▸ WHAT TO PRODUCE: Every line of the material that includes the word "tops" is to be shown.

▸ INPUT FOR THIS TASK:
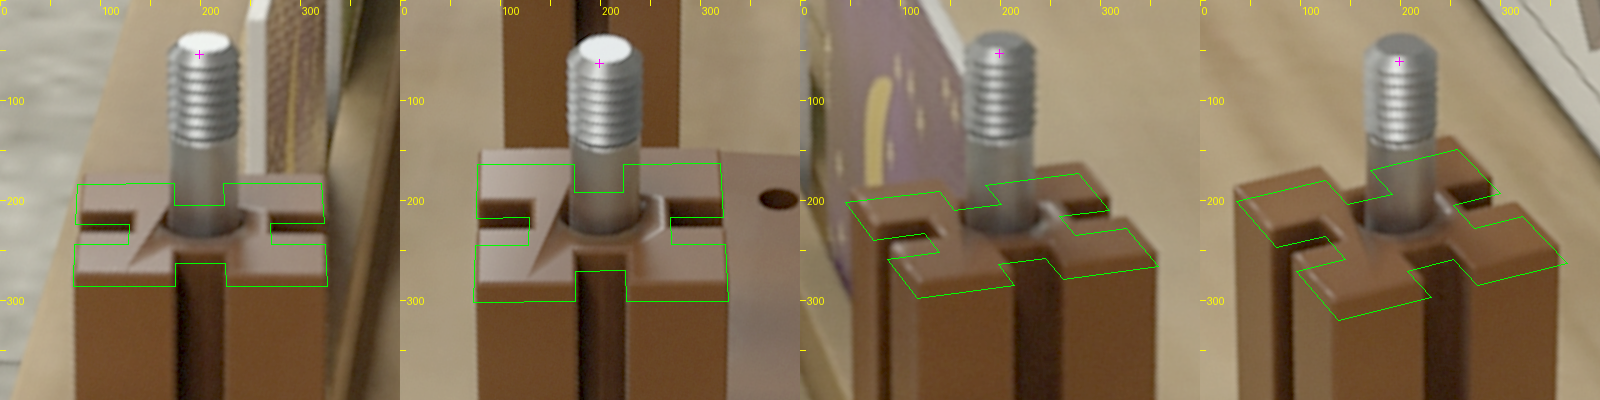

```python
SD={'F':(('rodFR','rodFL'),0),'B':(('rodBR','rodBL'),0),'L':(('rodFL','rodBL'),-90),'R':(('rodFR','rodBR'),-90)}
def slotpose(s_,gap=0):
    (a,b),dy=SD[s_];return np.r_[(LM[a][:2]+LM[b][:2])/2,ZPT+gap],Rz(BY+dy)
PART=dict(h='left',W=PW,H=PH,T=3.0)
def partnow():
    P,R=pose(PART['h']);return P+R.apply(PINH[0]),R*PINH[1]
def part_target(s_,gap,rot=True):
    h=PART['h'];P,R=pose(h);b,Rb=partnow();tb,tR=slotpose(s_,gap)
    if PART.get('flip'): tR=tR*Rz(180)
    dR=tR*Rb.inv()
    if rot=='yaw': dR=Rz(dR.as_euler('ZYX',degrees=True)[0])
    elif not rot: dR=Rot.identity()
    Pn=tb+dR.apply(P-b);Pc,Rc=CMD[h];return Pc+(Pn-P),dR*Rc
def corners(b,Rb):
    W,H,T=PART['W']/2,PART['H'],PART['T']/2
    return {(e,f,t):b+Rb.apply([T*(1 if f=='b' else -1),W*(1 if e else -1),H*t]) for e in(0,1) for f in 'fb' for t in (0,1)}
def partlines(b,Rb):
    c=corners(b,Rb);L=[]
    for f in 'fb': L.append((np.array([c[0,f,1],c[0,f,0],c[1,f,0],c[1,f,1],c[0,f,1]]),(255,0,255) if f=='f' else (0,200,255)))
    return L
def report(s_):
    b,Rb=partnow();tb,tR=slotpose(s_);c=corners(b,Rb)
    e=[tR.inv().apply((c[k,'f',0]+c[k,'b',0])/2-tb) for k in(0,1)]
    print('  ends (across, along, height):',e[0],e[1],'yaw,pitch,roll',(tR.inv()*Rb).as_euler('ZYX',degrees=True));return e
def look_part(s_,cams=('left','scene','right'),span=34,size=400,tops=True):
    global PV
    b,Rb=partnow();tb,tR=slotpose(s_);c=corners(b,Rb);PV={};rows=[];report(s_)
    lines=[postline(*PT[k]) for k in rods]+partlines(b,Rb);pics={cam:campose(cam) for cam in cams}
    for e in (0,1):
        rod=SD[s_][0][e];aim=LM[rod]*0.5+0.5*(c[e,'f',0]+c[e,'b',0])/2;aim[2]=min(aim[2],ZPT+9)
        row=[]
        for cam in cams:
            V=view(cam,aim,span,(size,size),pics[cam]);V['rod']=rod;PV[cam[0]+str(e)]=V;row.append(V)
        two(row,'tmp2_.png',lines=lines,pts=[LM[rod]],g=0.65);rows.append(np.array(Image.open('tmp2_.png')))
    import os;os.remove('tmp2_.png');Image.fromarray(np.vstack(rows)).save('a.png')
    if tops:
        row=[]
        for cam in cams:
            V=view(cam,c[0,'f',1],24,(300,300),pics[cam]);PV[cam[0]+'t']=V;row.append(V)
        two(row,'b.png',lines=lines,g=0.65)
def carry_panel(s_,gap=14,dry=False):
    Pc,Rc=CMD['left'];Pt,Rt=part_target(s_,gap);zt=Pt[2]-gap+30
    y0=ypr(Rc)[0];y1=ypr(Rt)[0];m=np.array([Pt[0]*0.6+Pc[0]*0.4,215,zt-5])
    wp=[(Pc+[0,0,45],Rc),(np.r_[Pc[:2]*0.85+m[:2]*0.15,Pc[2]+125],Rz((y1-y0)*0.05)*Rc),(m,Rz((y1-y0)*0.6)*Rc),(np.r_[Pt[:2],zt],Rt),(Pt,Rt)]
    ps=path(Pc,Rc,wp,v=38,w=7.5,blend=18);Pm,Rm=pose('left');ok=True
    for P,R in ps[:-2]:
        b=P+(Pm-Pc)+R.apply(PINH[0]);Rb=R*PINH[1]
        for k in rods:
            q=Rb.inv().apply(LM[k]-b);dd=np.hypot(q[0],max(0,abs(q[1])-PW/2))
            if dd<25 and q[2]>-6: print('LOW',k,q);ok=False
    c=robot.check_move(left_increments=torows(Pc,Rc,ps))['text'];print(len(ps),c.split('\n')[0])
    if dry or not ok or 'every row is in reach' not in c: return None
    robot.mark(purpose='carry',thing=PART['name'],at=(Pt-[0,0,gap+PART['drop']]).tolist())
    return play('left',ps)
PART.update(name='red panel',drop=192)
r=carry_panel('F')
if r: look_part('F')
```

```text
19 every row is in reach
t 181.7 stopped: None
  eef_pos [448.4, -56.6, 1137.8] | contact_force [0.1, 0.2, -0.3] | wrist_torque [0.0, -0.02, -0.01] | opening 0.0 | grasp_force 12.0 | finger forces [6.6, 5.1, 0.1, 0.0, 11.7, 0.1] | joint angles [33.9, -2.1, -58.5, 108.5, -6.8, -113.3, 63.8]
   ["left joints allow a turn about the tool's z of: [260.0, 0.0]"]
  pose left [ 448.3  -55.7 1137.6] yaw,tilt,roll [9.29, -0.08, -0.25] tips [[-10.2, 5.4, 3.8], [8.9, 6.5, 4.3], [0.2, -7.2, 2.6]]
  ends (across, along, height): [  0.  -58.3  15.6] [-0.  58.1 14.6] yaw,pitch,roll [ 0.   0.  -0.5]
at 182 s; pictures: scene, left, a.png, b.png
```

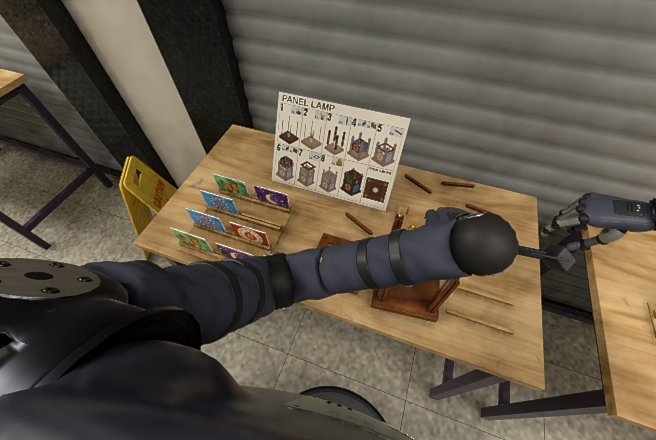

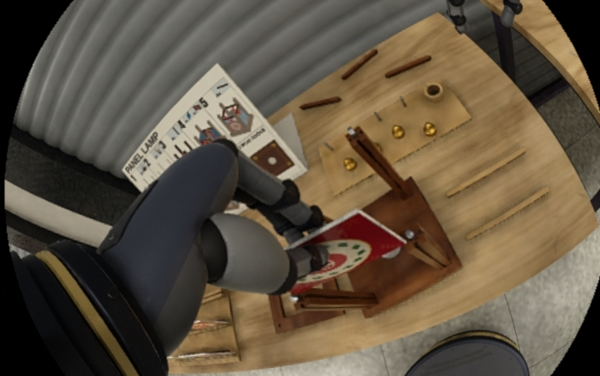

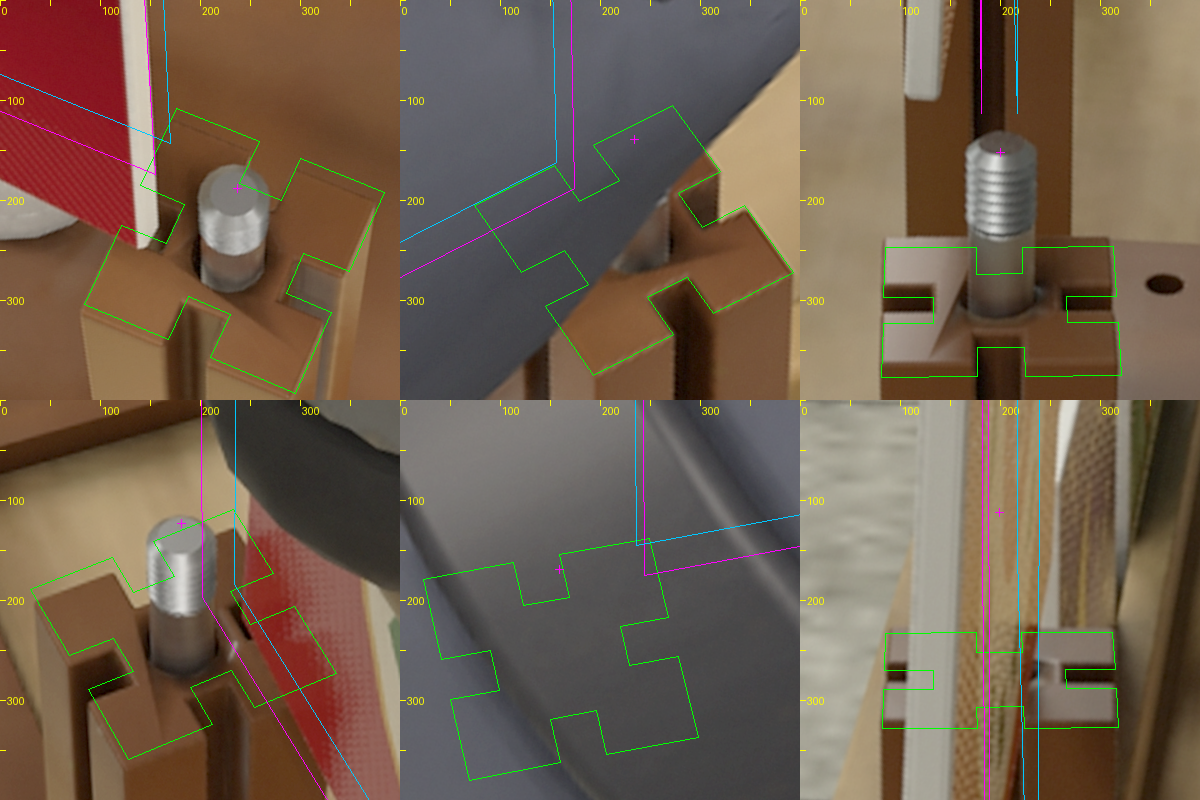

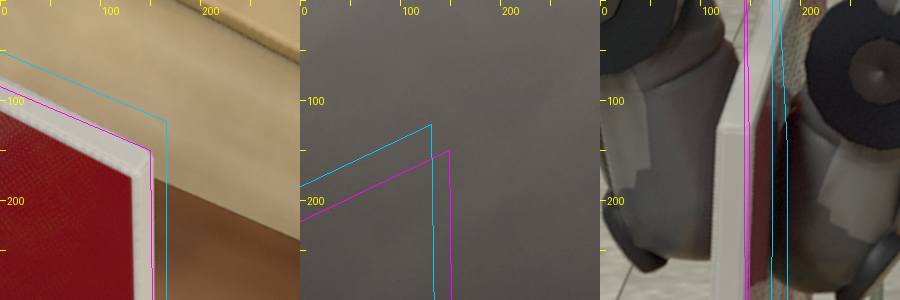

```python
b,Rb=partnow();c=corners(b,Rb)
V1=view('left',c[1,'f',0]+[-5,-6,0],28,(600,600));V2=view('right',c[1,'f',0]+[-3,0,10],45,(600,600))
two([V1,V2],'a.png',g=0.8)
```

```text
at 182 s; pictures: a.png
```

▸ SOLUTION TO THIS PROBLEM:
def look_part(s_,cams=('left','scene','right'),span=34,size=400,tops=True):
    if tops:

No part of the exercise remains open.